Адвоката не было дома. Его супруга сидела в гостиной расстроенная и, услыхав первые фразы Гесса, огорчилась еще больше. Но, поняв, что гости собираются покинуть не сам город, а лишь ее дом, проявила решительность:
— Нет, нет, пожалуйста, я вас прошу остаться. Если возникли какие-то неудобства, то мы их немедленно устраним. Я, конечно, не смею настаивать, но я очень прошу. Видите ли, — продолжала она, заметив некоторое недоумение в глазах Рудольфа, — баронесса фон Шредер устраивает послезавтра прием в честь счастливого выздоровления моего бесподобного брата, и Роберт обещал на нем быть. Так или иначе, он еще здесь задержится, а я… я просто не знаю, что мне делать с ним. Я за него отвечаю, но я не справляюсь. Он меня совершенно не слушает!

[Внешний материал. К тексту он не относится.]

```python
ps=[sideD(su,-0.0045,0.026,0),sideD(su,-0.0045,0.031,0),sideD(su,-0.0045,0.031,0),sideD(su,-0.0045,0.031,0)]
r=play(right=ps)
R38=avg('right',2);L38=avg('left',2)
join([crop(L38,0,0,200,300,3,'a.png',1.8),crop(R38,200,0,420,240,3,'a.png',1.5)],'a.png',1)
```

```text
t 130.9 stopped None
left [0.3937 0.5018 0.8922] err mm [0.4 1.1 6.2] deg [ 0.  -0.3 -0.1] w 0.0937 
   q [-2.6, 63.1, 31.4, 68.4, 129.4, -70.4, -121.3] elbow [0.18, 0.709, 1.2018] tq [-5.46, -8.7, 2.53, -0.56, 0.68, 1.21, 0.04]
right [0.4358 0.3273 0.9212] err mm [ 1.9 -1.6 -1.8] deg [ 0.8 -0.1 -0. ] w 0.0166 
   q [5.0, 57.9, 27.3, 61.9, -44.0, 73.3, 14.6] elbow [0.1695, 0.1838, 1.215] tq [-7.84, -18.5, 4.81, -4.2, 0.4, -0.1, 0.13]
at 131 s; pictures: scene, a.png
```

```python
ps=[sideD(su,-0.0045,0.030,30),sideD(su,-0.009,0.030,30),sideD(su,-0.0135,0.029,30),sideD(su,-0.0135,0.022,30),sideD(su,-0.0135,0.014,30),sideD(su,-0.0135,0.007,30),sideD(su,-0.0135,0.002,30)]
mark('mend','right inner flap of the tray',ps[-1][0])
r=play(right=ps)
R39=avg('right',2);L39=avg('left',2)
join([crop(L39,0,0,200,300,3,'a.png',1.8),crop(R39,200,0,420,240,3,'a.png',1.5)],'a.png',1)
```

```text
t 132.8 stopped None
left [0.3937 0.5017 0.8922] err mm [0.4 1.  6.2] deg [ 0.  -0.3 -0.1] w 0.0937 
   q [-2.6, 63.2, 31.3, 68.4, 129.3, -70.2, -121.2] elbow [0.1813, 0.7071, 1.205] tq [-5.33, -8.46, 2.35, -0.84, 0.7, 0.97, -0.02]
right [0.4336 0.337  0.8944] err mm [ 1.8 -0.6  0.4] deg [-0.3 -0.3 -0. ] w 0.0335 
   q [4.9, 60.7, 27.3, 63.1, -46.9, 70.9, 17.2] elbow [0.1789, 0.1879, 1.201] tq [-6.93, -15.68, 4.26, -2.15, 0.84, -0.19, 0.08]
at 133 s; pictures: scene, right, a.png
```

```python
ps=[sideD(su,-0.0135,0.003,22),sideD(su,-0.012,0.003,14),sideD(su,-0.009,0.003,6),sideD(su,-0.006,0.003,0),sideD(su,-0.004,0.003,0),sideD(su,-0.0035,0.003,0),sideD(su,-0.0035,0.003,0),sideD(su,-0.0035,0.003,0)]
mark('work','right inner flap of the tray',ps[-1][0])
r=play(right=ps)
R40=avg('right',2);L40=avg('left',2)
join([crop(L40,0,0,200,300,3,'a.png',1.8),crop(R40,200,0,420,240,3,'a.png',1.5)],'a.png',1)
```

— Вы думаете, он меня слушает? — улыбнулся Гесс.
— Но все-таки при вас он не ведет себя так… так легкомысленно. — Она с трудом подобрала нужное слово. — Стоило вам уехать ненадолго, и он тут же сбежал.
— Как? — Рудольф ушам своим не поверил. — Он же совсем болен!
— И я о том же. Вы бы видели, как он спускался по лестнице. Просто цирковой номер!
— Куда же он поехал?
— Сказал, за лекарством. Я его шутки давно разучилась понимать.
— Не стоит так сильно беспокоиться, фрау Кренц, — сказал Гесс. — За Робертом всюду следует охрана. Они не спускают с него глаз. Это настоящие профессионалы. Я очень благодарен вам за ваше любезное предложение провести еще несколько дней в вашем доме. Если это удобно, то я очень рад.
Рудольф вышел на веранду покурить. Про себя он ругал Лея последними словами. Он был так зол на него, что попадись тот ему под руку, услышал бы много нелицеприятных вещей. «Знали бы отец с матерью, что позволяет себе гипотетический жених их дочки! Знала бы Грета! Ну погоди же! Теперь я с тобой поговорю, как положено… сорока тысячам братьев!»